From: [email protected]
Date: Thu, 16 May 2013 20:51:32 -0700
Subject: Re: [Discuss-gnuradio] Question about UHD driver
To: [email protected]
CC: [email protected]

There is no need to create multiple copies. The consuming blocks are
each given a pointer to the same data, and the memory is not freed until
all the consuming blocks indicate they are done with it.

Matt

On Thu, May 16, 2013 at 11:00 AM, Mark McCarron
[email protected] wrote:

I am wondering if the UHD driver has the ability to create multiple
copies of the stream in memory???

Let’s say I have a flow-graph that has two branches, the first pushes
complex data to an FFT, whereas the second demodulates a portion of that
data into AM.

Does the driver supply a single stream, which is then copied by the
application? Or does it create two copies of the stream and allow each
branch of the flow-graph to manipulate the data via pointers?

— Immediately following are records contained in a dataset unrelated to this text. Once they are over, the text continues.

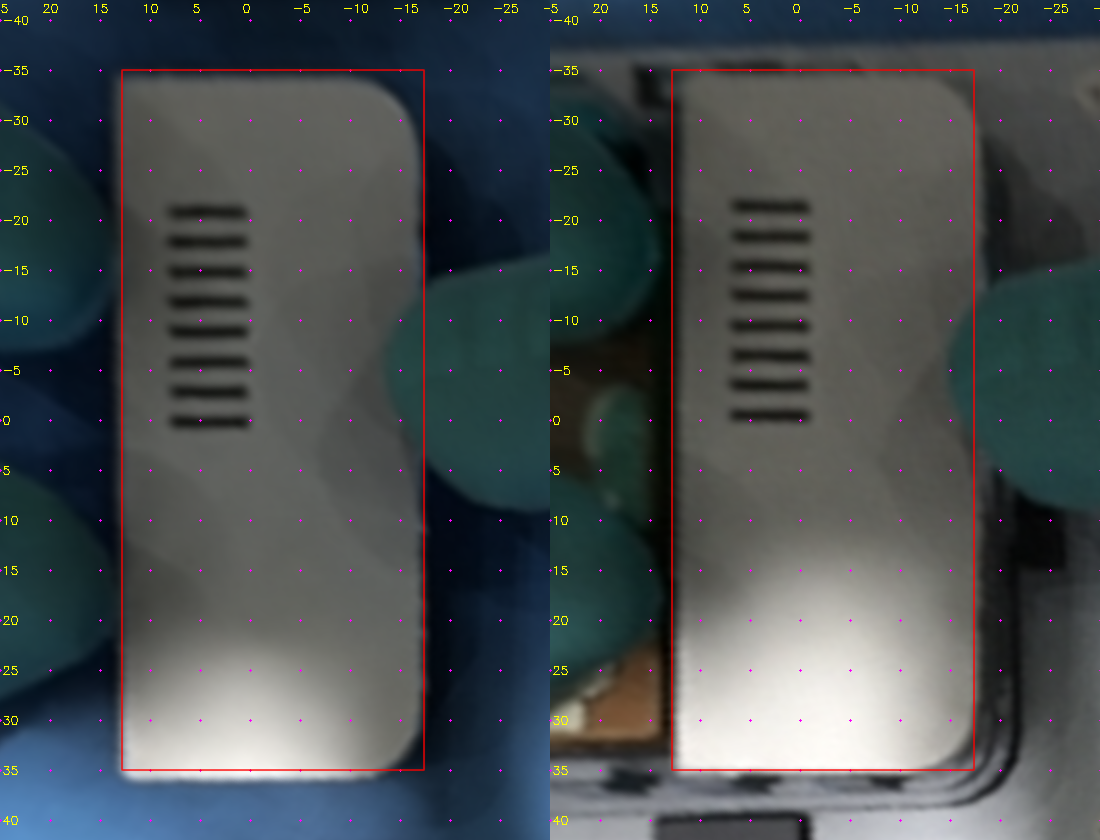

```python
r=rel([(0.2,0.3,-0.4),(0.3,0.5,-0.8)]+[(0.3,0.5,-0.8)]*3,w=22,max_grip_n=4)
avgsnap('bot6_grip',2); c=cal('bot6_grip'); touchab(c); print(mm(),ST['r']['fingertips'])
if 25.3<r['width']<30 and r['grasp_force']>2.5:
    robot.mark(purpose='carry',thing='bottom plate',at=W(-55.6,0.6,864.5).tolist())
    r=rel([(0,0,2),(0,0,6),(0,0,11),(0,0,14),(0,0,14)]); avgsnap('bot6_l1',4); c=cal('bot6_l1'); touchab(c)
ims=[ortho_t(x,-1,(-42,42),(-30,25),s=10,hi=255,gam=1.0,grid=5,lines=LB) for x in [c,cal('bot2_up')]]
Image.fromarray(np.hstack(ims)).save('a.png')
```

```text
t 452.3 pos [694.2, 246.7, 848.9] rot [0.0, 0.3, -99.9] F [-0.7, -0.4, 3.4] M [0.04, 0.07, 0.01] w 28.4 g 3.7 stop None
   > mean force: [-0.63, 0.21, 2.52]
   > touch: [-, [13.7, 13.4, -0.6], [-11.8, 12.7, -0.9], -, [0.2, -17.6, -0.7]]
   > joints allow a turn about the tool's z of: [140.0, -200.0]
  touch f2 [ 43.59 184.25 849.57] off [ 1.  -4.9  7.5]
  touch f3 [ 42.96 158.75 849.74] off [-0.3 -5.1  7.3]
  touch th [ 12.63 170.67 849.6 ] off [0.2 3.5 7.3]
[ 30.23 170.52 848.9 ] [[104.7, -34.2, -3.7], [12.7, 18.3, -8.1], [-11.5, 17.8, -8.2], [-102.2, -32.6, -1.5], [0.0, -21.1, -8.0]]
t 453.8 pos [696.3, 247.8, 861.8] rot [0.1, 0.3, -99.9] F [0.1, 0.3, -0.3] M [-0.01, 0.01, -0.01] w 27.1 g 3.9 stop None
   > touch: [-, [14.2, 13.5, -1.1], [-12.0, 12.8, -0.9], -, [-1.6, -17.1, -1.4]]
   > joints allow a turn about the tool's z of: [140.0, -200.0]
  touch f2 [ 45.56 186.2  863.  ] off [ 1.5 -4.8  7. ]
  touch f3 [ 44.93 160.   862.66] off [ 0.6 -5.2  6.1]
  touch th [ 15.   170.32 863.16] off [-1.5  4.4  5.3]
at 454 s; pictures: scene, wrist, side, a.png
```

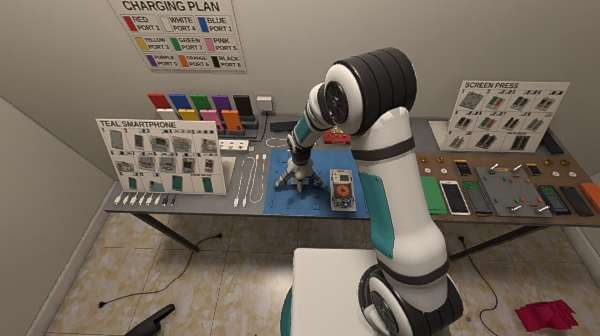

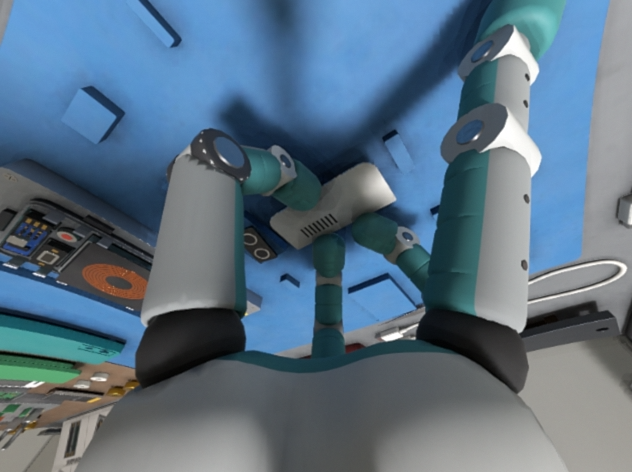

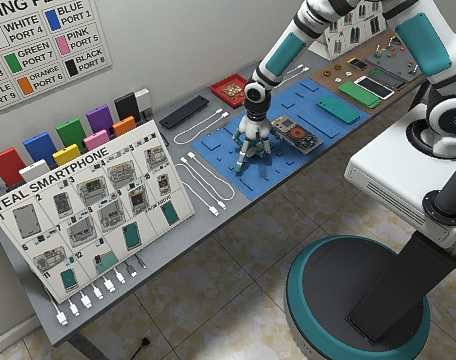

I’m digging into DMA to see if this is possible, I would be surprised if
there was a limitation here.

Regards,

Mark McCarron

Discuss-gnuradio mailing list

[email protected]

https://lists.gnu.org/mailman/listinfo/discuss-gnuradio

Are you saying that it is better to always make copies of the data
rather
than just make copies when you need them?

In any case, I think you misunderstand both how GNU Radio works and how
UHD
interacts with it. UHD provides a single copy of data to GNU Radio for
two reasons – first, that is the most efficient thing to do, and
second,
UHD can’t possibly know what GNU Radio plans to do with the data. GNU
Radio passes pointers of the data to every block that needs it. Blocks
are
not allowed to modify their inputs, only their outputs. This is
fundamental to how GNU Radio operates.

Matt

Hi Mark,

for currently available UHD devices with high bandwidth, data comes into
the host computer via a gigabit ethernet controller (or USB).
UHD basically talks to the kernel and uses the data provided by the
network card driver/network stack; therefore, UHD specifies a layer
built upon hardware drivers, it does not copy the data from the NIC
itself.
(Same applies for USB controllers)
So unless you start rewriting Gigabit Ethernet card hardware drivers,
there’s no way to get the same hardware data into the host system via
multiple DMA calls with the same origin.

Greetings,
Marcus

Am 17.05.2013 06:40, schrieb Mark McCarron:

Matt,

My area of research is DSP and massive parallelism. Given the structure
of GNU Radio, it is possible to know what data is required upfront.
This opens up the possibility of a performance boost. I know how
GNURadio works, it was discussed earlier when I raised this question.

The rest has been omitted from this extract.